A Reflection for the 3rd Sunday in Ordinary Time

Once upon a time during a bout of sleeplessness, I came across a television program that described the phenomenon of how and why people conform.  Scientists conducted experiments showing how people are easily influenced by the opinions and actions of others into making decisions or taking courses of action that they know to be wrong or contrary to their own beliefs or perceptions.  

The study used groups of people brought together to view a series of picture pairs of various objects.  The participants were asked to comment on whether the objects depicted were the same of different in size, shape and/or color.  Among the participants were several ‘ringers’ planted to all give the same incorrect opinions, in an attempt to influence the opinions of the rest of the target group.  These ‘ringers’ were instructed to make their corresponding incorrect opinions known early in the answer process to see if the others would follow their opinions or voice their own independent opinion.

In the face of obviously mismatched objects, -- most of the target people conformed to the wrong answers given by the ‘ringers’ rather than voice contrary opinions.  If the opinion leaders, who always went first, said a pair matched, even though they obviously didn’t match, the majority of the group agreed with their incorrect answer.  

Later, when the target people were confronted with this behavior most said they didn’t want to appear out-of-touch or different or not-in-step with the rest of the group, even when they knew their answer was incorrect.  The participants said they did this to be accepted by the group.  They didn’t want to be alone in giving a contrary opinion.  To them it was more important to appear to be part of the group than it was to be correct.

The people who conducted this study said that further study indicated that the seriousness of a decision had little influence on this behavior.  A majority of the people continued to conform to group thinking rather than make independent, non-conformist decisions.

If it is this hard for us to act independently from the crowd (despite how independent we Americans think we are) imagine how hard it was Simon, Andrew, James and John to drop everything they were doing, leave their fathers, families and friends to follow an unknown itinerant preacher. 

They stopped in the middle of their work and followed Jesus who offered no more explanation beyond, “Come, I will make you fishers of men.”  What ever that meant – I’m sure they had no idea.  Their culture made this behavior as radical then as we think a call to discipleship is today.

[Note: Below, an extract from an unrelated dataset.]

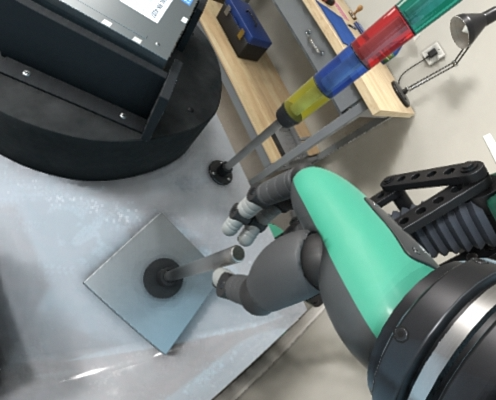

Jesus called them to a radical change of life: a change that led to where they could not even begin to imagine.  Throughout most of their ministry with Jesus they thought they were going to become great leaders, powerful magistrates or princes in a worldly kingdom.  

That morning, as they sat on the beach drying their nets, I am sure they never thought that following Jesus would lead them to the greatest life-changing event in the history of mankind.  Little did they realize that they would be witnesses to the Glory of God manifest in our Lord’s suffering on the cross and the glory of His Resurrection. 

These were common ordinary folk, not unlike you and me; going about their daily business until they listened to God’s call: The call to make that radical change in their lives.  The call to which, by their actions, they answered “Yes,” just as Mary did, or like Samuel answering, “Yes Lord, your servant is listening.”  They followed the Lord’s call; going against the usual, the acceptable, the norm, doing what is different from the crowd; following the call of the Father to follow Jesus.

Today, as we hear Jesus’ call in our hearts – we too should find the courage to act just as did Simon and Andrew, James and John.  We, as they, are being called to leave behind all the trappings of this world to follow Him.  Let their “Yes” be our guide.  Let us be influenced by those who have answered the call before us; saying, “Yes Lord, your servant is listening.” 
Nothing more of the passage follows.